Le 19/07/2016 16:03, Simon Hobson a écrit :
Didier Kryn <k...@in2p3.fr> wrote:

    I guess this is exactly what "multi-seat" means: severall keyboards and severall grapical cards 
connected to the same host. It certainly does not include serial terminals. Serial terminal fall in the 
category "multi-user", like ssh connections, not "multi-seat".

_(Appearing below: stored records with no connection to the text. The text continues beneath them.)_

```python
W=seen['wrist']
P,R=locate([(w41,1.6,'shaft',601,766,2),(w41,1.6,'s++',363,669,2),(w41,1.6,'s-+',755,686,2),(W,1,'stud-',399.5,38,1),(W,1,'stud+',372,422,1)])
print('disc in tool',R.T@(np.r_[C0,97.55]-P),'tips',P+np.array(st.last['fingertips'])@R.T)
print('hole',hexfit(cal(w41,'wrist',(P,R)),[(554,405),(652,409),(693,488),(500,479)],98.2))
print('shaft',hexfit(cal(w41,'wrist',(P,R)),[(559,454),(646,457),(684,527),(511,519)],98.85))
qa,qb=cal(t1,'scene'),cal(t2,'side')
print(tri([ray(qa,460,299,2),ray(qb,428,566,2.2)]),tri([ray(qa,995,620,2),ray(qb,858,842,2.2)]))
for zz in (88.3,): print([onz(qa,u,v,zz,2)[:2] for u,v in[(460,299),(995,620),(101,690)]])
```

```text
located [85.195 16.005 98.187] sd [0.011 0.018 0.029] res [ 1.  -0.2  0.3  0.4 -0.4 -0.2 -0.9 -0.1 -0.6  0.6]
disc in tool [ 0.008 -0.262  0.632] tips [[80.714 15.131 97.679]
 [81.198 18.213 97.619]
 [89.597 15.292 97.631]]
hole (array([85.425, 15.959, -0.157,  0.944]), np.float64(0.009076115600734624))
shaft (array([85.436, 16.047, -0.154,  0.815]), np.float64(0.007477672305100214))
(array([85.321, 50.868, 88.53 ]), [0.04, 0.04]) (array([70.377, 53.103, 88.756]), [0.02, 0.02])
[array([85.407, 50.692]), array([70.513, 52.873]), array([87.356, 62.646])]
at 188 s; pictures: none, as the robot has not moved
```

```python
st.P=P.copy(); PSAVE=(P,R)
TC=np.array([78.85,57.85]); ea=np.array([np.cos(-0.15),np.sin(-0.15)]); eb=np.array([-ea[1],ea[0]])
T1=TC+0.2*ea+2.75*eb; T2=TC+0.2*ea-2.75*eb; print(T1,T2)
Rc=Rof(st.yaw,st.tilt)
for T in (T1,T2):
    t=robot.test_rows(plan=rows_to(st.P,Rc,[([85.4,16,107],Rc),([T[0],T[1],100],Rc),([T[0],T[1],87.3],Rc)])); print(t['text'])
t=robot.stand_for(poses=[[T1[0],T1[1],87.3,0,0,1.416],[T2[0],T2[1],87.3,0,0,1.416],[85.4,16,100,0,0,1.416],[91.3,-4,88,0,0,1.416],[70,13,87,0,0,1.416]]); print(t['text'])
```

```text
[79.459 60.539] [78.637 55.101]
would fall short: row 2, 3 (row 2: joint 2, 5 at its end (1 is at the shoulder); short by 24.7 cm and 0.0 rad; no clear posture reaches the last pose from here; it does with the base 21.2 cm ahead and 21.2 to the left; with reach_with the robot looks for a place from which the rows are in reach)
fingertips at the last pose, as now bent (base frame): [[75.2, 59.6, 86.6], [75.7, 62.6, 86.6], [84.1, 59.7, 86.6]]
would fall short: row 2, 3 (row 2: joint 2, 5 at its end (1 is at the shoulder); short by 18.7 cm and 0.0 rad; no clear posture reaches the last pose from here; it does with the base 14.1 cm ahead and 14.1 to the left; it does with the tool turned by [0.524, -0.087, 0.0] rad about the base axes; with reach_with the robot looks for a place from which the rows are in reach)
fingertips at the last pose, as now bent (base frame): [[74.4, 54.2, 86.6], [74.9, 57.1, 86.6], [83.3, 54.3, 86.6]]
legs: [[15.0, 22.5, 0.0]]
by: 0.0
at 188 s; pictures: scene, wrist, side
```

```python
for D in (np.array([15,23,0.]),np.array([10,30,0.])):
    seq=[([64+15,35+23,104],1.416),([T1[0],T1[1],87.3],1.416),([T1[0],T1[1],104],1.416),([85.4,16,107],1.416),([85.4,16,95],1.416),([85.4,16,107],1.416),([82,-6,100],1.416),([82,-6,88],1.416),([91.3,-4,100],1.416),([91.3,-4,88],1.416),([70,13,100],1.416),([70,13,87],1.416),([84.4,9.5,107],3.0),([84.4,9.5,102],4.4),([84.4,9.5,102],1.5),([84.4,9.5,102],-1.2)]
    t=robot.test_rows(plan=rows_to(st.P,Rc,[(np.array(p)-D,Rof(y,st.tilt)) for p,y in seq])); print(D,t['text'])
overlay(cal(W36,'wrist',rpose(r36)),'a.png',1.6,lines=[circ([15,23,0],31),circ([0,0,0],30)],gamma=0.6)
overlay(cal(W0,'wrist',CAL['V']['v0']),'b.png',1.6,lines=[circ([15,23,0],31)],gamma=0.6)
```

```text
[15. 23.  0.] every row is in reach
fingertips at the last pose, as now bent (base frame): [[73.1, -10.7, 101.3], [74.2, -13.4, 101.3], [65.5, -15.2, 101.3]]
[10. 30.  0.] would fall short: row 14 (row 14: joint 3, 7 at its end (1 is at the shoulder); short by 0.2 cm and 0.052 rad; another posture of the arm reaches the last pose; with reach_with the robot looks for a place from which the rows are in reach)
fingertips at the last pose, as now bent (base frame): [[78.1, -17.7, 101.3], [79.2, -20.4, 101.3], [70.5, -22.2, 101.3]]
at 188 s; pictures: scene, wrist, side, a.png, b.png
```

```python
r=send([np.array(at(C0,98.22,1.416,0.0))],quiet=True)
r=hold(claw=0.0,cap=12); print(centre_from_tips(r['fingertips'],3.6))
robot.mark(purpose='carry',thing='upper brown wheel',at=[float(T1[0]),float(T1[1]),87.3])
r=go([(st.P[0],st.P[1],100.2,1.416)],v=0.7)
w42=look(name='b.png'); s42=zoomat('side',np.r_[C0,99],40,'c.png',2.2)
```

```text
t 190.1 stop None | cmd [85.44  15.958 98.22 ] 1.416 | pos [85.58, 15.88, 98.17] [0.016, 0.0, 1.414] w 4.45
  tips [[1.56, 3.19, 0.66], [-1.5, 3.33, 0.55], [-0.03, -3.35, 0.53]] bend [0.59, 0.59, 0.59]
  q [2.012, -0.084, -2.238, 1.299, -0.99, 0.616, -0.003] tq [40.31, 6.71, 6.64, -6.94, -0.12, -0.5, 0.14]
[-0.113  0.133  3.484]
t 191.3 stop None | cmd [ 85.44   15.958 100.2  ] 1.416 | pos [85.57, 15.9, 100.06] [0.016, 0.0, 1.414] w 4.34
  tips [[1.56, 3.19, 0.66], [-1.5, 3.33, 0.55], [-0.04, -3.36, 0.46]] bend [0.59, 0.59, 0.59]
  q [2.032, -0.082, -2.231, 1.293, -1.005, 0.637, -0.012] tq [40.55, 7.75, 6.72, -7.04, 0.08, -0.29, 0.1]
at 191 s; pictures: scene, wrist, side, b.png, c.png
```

I disagree there. In the context of "graphical consoles" being discussed I see where you 
are coming from, but serial terminals are just a sub class of multi-seat - while the "multiple 
graphics card-keyboard-mouse" setup is another sub-set. The key difference is that there is a 
long historyof multi-seat via serial (and more recently, network) terminals and (forexample) the 
serial etc systems inherently support multi-seat.
The way the problem is solved for serial terminals is simple - abstractthe hardware into a stable 
device API, and run multiple instances of the"login" program (one per seat). "In 
theory" the same should be possible with the graphics-keybourd-mouse combo - EXCEPT that 
(AIUI) the software components involved were mostly written a) without that standard abstraction 
and b) without regard to the possibility of multiple instantiations.
Just think how easy it musty have seemed at one point to just "intertwine" the software and 
hardware such that a single instance of "something" acted as the sole gatekeeper between the serial 
line and the machine - for a single seat. There'd then be discussions on how to work around that to enable 
multi-seat. As it happens, the serial line one was such a "no brainer" given how many different 
things used the serial lines - the solution we have must have seemed so obvious from the very beginning.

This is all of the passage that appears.